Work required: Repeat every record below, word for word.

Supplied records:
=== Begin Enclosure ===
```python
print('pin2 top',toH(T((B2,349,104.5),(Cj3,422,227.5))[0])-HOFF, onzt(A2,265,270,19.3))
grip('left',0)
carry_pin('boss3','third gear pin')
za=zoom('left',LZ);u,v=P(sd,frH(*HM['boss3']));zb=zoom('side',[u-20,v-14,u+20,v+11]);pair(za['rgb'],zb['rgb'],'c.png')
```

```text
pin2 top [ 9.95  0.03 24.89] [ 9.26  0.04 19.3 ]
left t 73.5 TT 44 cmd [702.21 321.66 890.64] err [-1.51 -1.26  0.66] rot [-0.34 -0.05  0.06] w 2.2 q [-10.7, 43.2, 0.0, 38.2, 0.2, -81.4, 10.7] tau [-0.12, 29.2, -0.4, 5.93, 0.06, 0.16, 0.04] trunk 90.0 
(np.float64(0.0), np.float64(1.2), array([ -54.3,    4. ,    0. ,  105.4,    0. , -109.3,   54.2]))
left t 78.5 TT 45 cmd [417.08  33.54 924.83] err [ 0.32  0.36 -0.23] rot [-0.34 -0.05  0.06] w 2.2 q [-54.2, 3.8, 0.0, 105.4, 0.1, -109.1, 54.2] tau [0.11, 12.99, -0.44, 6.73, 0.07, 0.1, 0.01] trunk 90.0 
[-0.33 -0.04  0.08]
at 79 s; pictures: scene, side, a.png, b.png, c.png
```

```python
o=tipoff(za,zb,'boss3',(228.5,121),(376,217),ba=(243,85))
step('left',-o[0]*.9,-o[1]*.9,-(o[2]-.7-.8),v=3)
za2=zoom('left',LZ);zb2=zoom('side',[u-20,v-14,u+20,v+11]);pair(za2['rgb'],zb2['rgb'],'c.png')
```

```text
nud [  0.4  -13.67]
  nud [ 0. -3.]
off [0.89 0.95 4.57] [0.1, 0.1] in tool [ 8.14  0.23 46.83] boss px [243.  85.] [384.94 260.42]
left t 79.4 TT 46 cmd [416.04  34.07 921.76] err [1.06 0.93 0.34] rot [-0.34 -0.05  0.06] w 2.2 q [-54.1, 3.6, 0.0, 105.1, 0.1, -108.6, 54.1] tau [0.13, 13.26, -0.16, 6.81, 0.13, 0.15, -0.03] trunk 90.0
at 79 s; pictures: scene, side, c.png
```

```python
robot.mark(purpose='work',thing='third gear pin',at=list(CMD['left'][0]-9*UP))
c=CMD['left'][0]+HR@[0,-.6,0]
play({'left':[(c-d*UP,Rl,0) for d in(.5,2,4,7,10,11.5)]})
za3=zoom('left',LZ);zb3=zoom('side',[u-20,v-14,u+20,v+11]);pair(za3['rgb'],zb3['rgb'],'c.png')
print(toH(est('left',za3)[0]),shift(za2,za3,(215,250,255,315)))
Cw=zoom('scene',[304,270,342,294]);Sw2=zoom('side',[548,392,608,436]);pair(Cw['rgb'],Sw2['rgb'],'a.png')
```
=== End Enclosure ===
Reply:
```python
print('pin2 top',toH(T((B2,349,104.5),(Cj3,422,227.5))[0])-HOFF, onzt(A2,265,270,19.3))
grip('left',0)
carry_pin('boss3','third gear pin')
za=zoom('left',LZ);u,v=P(sd,frH(*HM['boss3']));zb=zoom('side',[u-20,v-14,u+20,v+11]);pair(za['rgb'],zb['rgb'],'c.png')
```

```text
pin2 top [ 9.95  0.03 24.89] [ 9.26  0.04 19.3 ]
left t 73.5 TT 44 cmd [702.21 321.66 890.64] err [-1.51 -1.26  0.66] rot [-0.34 -0.05  0.06] w 2.2 q [-10.7, 43.2, 0.0, 38.2, 0.2, -81.4, 10.7] tau [-0.12, 29.2, -0.4, 5.93, 0.06, 0.16, 0.04] trunk 90.0 
(np.float64(0.0), np.float64(1.2), array([ -54.3,    4. ,    0. ,  105.4,    0. , -109.3,   54.2]))
left t 78.5 TT 45 cmd [417.08  33.54 924.83] err [ 0.32  0.36 -0.23] rot [-0.34 -0.05  0.06] w 2.2 q [-54.2, 3.8, 0.0, 105.4, 0.1, -109.1, 54.2] tau [0.11, 12.99, -0.44, 6.73, 0.07, 0.1, 0.01] trunk 90.0 
[-0.33 -0.04  0.08]
at 79 s; pictures: scene, side, a.png, b.png, c.png
```

```python
o=tipoff(za,zb,'boss3',(228.5,121),(376,217),ba=(243,85))
step('left',-o[0]*.9,-o[1]*.9,-(o[2]-.7-.8),v=3)
za2=zoom('left',LZ);zb2=zoom('side',[u-20,v-14,u+20,v+11]);pair(za2['rgb'],zb2['rgb'],'c.png')
```

```text
nud [  0.4  -13.67]
  nud [ 0. -3.]
off [0.89 0.95 4.57] [0.1, 0.1] in tool [ 8.14  0.23 46.83] boss px [243.  85.] [384.94 260.42]
left t 79.4 TT 46 cmd [416.04  34.07 921.76] err [1.06 0.93 0.34] rot [-0.34 -0.05  0.06] w 2.2 q [-54.1, 3.6, 0.0, 105.1, 0.1, -108.6, 54.1] tau [0.13, 13.26, -0.16, 6.81, 0.13, 0.15, -0.03] trunk 90.0
at 79 s; pictures: scene, side, c.png
```

```python
robot.mark(purpose='work',thing='third gear pin',at=list(CMD['left'][0]-9*UP))
c=CMD['left'][0]+HR@[0,-.6,0]
play({'left':[(c-d*UP,Rl,0) for d in(.5,2,4,7,10,11.5)]})
za3=zoom('left',LZ);zb3=zoom('side',[u-20,v-14,u+20,v+11]);pair(za3['rgb'],zb3['rgb'],'c.png')
print(toH(est('left',za3)[0]),shift(za2,za3,(215,250,255,315)))
Cw=zoom('scene',[304,270,342,294]);Sw2=zoom('side',[548,392,608,436]);pair(Cw['rgb'],Sw2['rgb'],'a.png')
```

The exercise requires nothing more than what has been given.